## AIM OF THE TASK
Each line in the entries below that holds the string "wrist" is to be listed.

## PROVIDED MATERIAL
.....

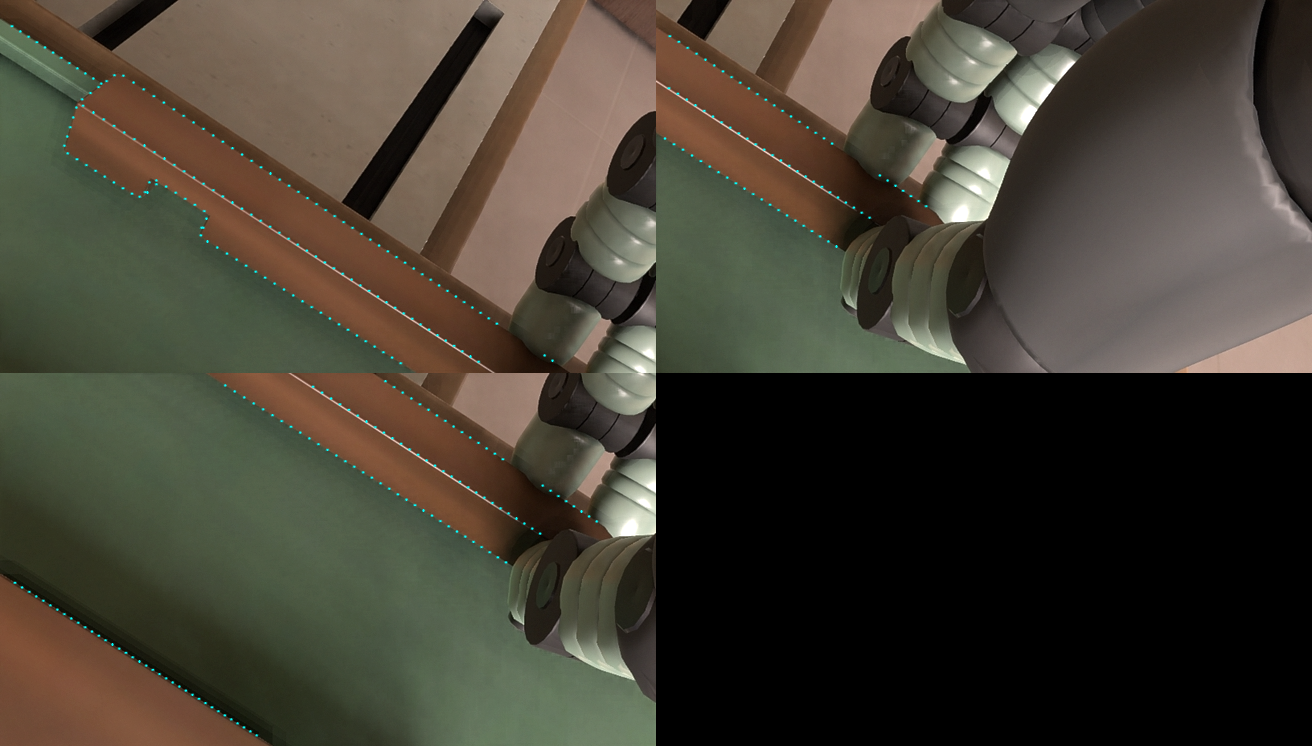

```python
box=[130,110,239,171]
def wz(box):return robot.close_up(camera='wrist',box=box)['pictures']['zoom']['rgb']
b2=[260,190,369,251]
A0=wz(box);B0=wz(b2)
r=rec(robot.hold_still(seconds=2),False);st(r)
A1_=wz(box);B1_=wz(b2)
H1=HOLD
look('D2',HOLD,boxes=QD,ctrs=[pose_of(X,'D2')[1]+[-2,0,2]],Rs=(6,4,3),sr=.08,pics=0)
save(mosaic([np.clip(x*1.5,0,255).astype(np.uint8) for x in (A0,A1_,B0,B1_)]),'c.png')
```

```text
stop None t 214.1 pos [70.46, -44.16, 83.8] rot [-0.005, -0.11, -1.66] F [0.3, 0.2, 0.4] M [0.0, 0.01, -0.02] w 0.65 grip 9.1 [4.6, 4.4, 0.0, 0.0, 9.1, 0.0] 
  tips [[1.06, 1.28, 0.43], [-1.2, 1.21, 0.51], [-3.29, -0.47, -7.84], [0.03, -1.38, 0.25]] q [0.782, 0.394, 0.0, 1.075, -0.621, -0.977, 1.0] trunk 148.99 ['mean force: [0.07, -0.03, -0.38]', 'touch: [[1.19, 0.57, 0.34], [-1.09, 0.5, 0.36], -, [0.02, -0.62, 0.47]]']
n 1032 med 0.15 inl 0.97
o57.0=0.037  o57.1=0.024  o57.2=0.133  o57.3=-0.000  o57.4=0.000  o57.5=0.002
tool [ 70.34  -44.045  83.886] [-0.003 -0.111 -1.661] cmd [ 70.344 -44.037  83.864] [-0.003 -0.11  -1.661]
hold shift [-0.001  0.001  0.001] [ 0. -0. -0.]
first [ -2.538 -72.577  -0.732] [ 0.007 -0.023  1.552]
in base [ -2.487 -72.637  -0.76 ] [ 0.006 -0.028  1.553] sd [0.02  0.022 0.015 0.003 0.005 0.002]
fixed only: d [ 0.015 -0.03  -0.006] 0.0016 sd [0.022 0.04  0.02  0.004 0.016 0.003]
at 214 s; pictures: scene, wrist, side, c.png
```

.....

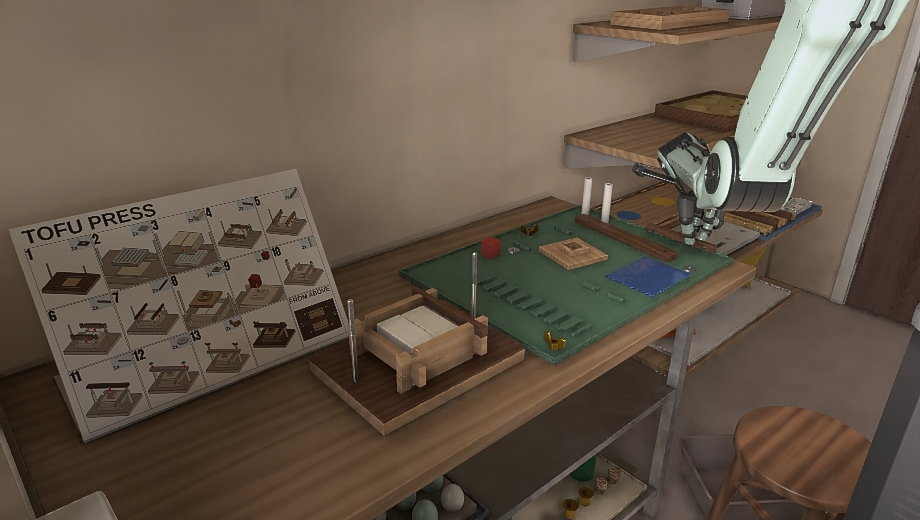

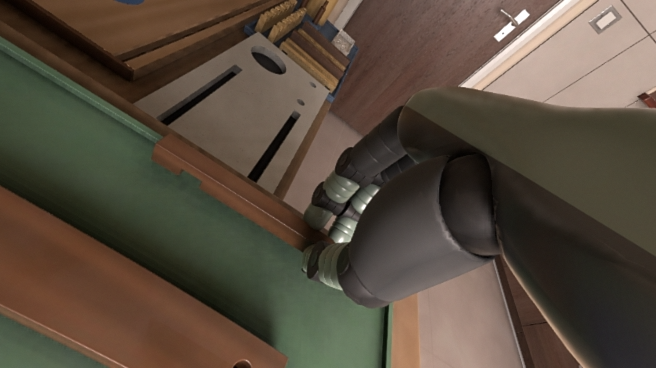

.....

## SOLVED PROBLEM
def wz(box):return robot.close_up(camera='wrist',box=box)['pictures']['zoom']['rgb']
at 214 s; pictures: scene, wrist, side, c.png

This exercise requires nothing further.